Cabe acordarse de lo anterior porque demuestra la prodigiosa capacidad de recuperación de la Presidenta. No tendría por qué no mostrarla una vez más, en especial porque esta vez el desplome de su popularidad ocurre mucho antes: la vez pasada se dio cuando su gobierno ya estaba casi a mitad de camino. Ahora tiene más tiempo para recuperarse. Y sigue con lo que puede ser una clave de su capacidad para remontar: una buena evaluación entre los «personajes políticos». Hay algo en ella que cae bien aun cuando se objete la forma en que gobierna. Por otro lado, está su comprobado pragmatismo. Lo exhibió en enero de 2008, cuando nombró a un ministro del Interior moderado, de personalidad independiente. No tendría por qué no exhibirlo de nuevo. Eso sí que tendría que tener un muy buen diagnóstico de qué es lo que está mal.
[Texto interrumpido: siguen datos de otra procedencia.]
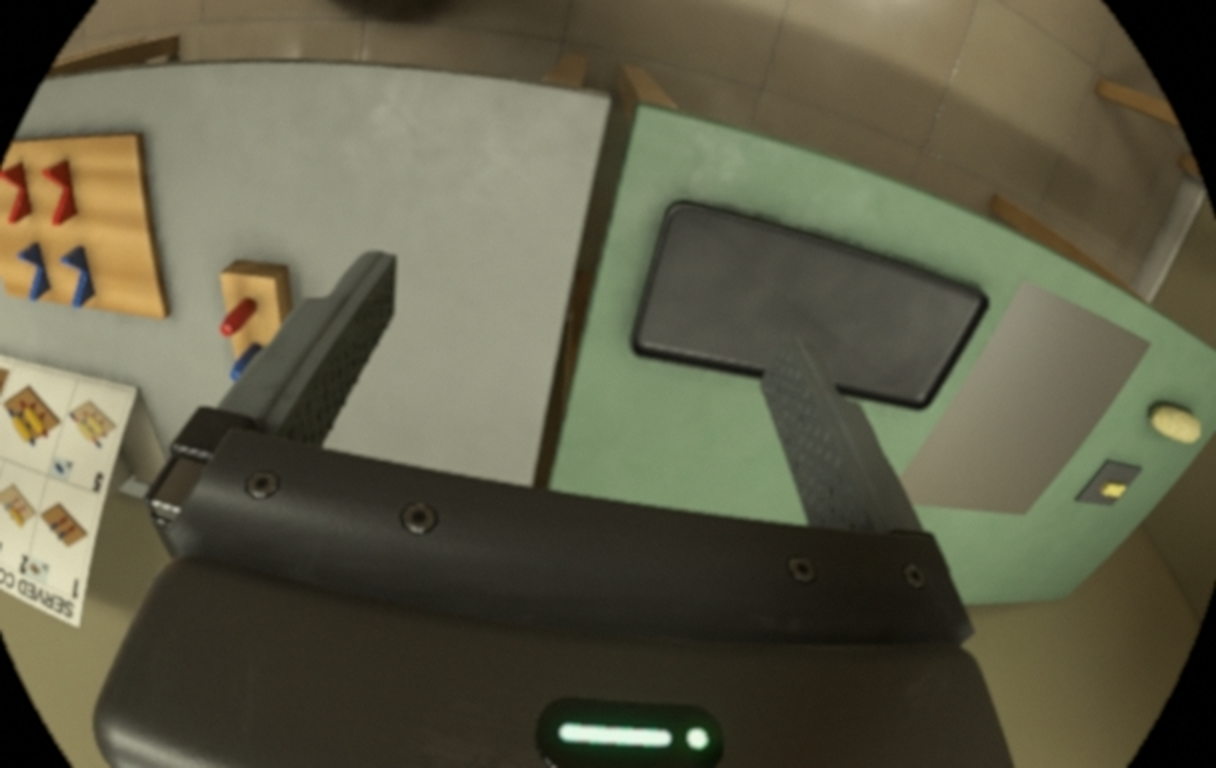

Somos muchos los que creemos que el problema no está tanto en los fines buscados por la Presidenta como en los medios escogidos para lograrlos. La CEP parece darnos la razón. La gente quiere mejor educación. También menos desigualdad, y que la educación la reduzca. Pero busca mejoras, no cambios estructurales de desenlace incierto. Los encuestados sienten que les va mucho mejor que a sus padres; y que a sus hijos les irá mucho mejor aun. No quieren que esa tendencia cambie. En cuanto a las reformas mismas del Gobierno, la CEP no se pronuncia, pero otras encuestas indican que hay mucho rechazo a ellas, tal vez porque simplemente desvirtúan sus propios fines.
¿Por qué tanta disonancia entre fines y medios? ¿Tanta brecha entre los buenos instintos de la Presidenta al llegar a Chile y las medidas escogidas para hacerlos realidad? Una explicación posible es que algo muy negativo ocurrió durante los cuatro años de oposición de la coalición gobernante. Cuando un gobierno de la Concertación sucedía a otro, había continuidad en sus cuadros profesionales. Al estar gobernando, estos tenían, además, un concepto claro de la realidad del país. En la oposición, esos cuadros se descompusieron. Cuando volvió la Presidenta, había poca idea de cómo traducir en políticas públicas los buenos deseos gestados en su ausencia, y las que había eran de inspiración más ideológica que práctica.
Una nota final: algunos personeros de la Nueva Mayoría han dicho que la CEP salió mal porque los efectos de las reformas no son inmediatos. Me permito la hipótesis contraria: sería mucho peor si lo fueran. La reforma educacional es todavía más una amenaza teórica que una realidad para los apoderados; para qué hablar de otras reformas estructurales anunciadas. Pero por eso mismo no es tarde para un golpe de timón.